Wednesday, October 2, 2013

Discovering ReDiscovery Readings

Sadly, it looks like The Laramie Project at Ford's is not the next event on my calendar, after all. Bad government, bad! Hoping to reschedule. It would have been a bitch to get there on Sunday anyway, since Metro will be doing track work in the middle of my route.

While waiting for the government to shut down this past Monday night, I got to head down to the Shakespeare Theatre Company's Lansburgh venue for a staged reading of a play called Rutherford and Son. No, I never heard of it either. I'll confess that the main reason I wanted to go to this reading was because it was directed by Tom Story, one of my favorite local actors. I might have mentioned him a time or twelve.

I met up with one of my Shakespeare Reader friends, and we huddled in the frosty theater, down close but not too close. Front row is great for a Clay Aiken concert, but nowhere else do we want to be looking up the performers' noses or getting rained on by saliva-soaked soliloquies. Anyway, we sat and waited for the reading.

And waited. And waited. Well, Tom did a great job introducing all the actors, but then he brought out a scholarly prologue, which whipped us into a torpor. The scholar was clearly thrilled to be on stage, but preceded her speech with speeches describing what would be in the speech. She needed an editor.
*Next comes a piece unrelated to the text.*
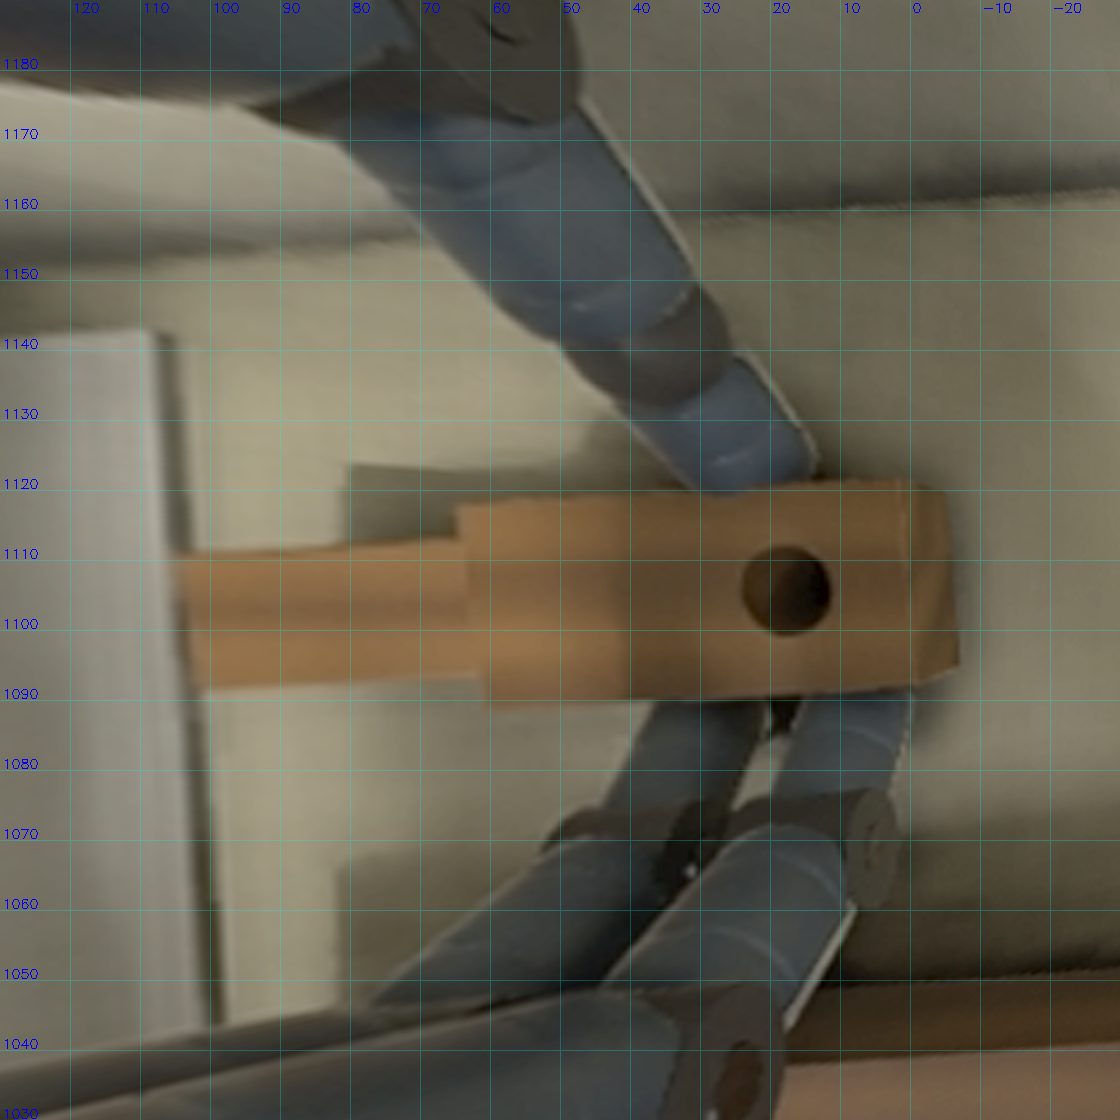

I will say something of the actor's behavior during this sequence, though I didn't witness it myself: one of the actors on stage, behind the scholar's back, apparently was doing a bit of eye-rolling and watch-checking. Another audience member mentioned it during the intermission, declaring that behavior a "hoot." I would have found it rude, had I seen it.

If you're on a lecture panel with someone else, who is giving the speech of a lifetime (or several), there has to be a polite way of encouraging them to wrap things up for the sake of those who've come for the main event on a weeknight.

So anyway, we had the historical and cultural analysis of the play but no plot summary unless you were able to squint through the four dense paragraphs in the four-page program. I did not. But I did read a Wikipedia version of the story, which called to mind the relationships of the Child Trumps to the Donald, as seen during Celebrity Apprentice. Those kids clearly know where their bread is buttered; while the Rutherford sons and daughters also were aware of the patriarchal power wielded by the elder Rutherford, most of them survived by fleeing.

I really enjoyed hearing the stripped-down version of the play. I was surprised by how much acting the actors actually did, given that they only had five hours to rehearse. My friend said that it was like a radio play. (I will confess here, also, that the preliminary academic torpor, combined with the soothing effects of a nice stuffed flounder and a bright sauvignon, made it impossible to fully enjoy the first half. After intermission, with a drink and a pee, we're on to Act Three.... Twooo and a Half, my attention had been revived.)

So, squinting at the back of the program, I see:

Works for the ReDiscovery Series are chosen by Artistic Director Michael Kahn and presented by members of the artistic staff. Guest artists join actors from the Shakespeare Theatre Comapny and the Washington theatrical community to investigate these great but lesser-known plays of world literature.
The actors participating were:
Robert Hogan (Rutherford)
Fred Arsenault (John)
Gretchen Hall (Mary)
Eric Martin Brown (Richard)
Colleen Delany (Janet)
Catherine Flye (Aunt Anne)
Chris Genebach (Martin)
Jennifer Mendenhall (Mrs. Henderson, a fleeting but powerful presence)

There are three more TBD readings scheduled this season, so I hope to see them, too.